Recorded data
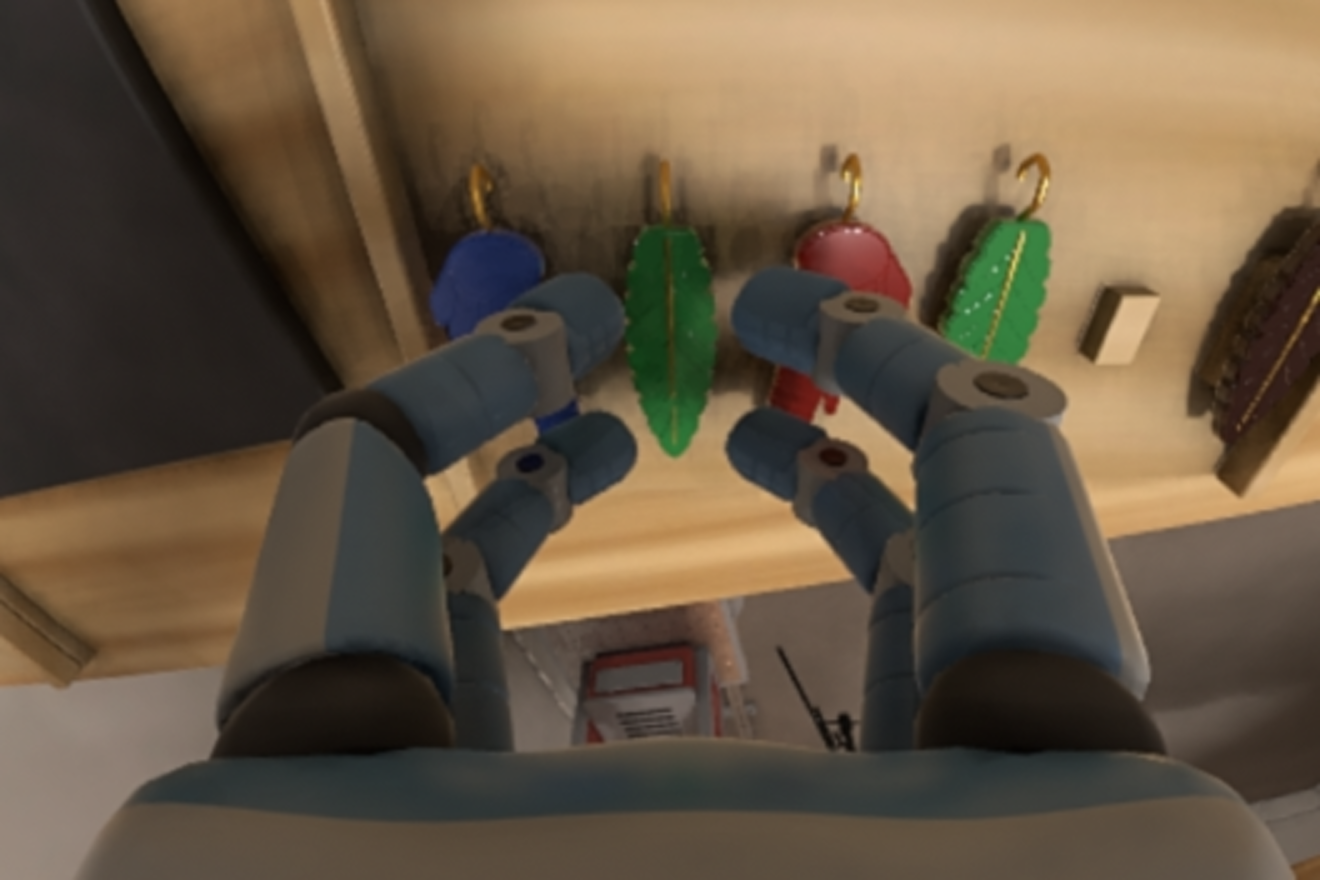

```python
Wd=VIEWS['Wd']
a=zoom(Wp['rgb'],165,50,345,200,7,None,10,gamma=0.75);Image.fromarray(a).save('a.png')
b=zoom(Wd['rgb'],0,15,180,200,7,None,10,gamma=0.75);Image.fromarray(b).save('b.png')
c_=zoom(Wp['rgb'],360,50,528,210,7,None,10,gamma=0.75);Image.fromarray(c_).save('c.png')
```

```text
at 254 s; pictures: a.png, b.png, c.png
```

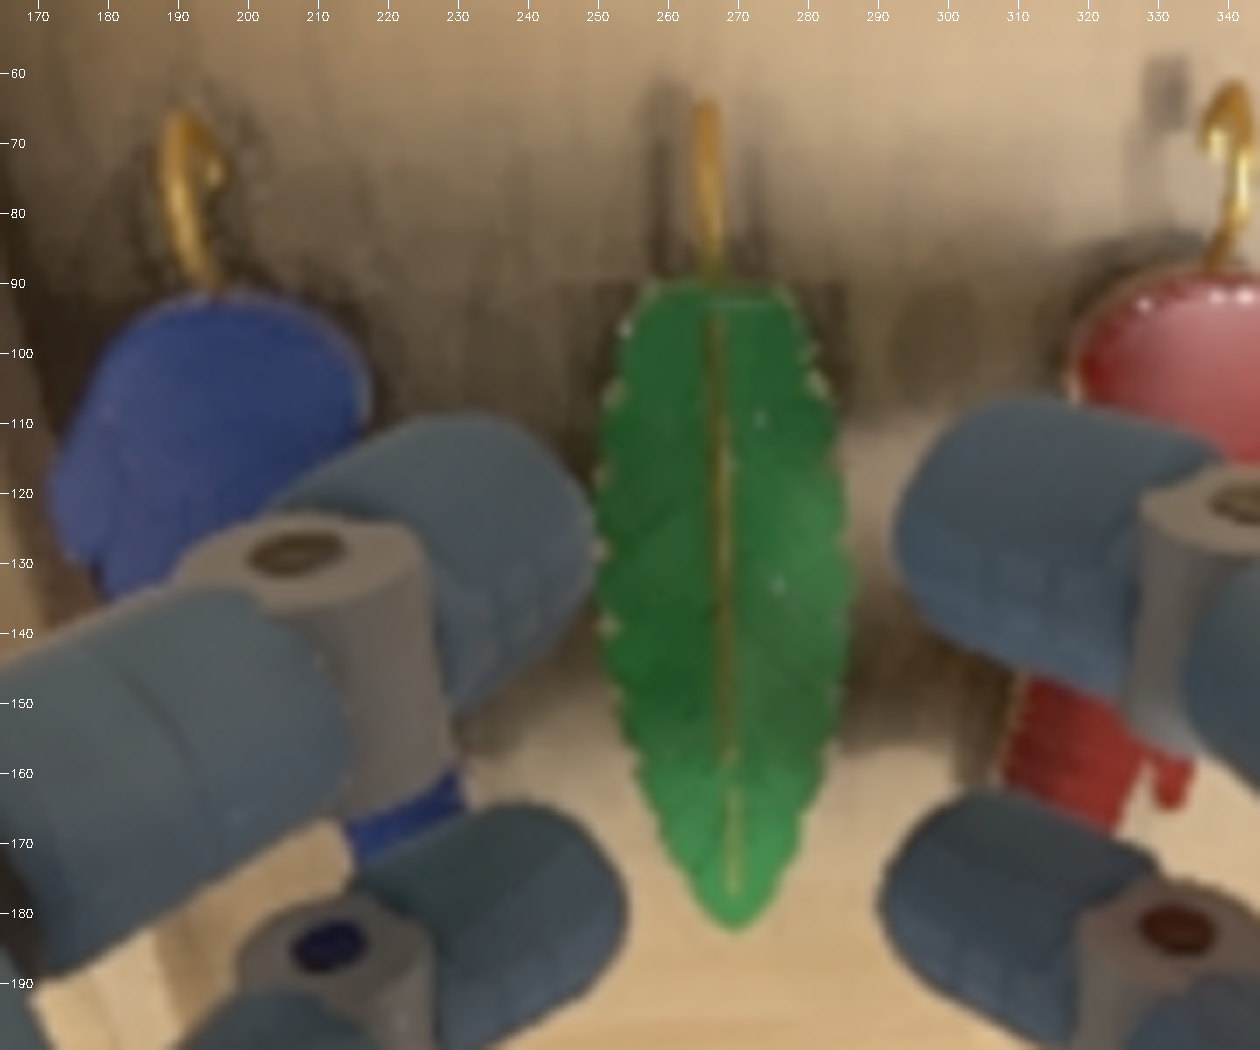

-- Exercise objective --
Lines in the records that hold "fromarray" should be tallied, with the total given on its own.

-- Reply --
3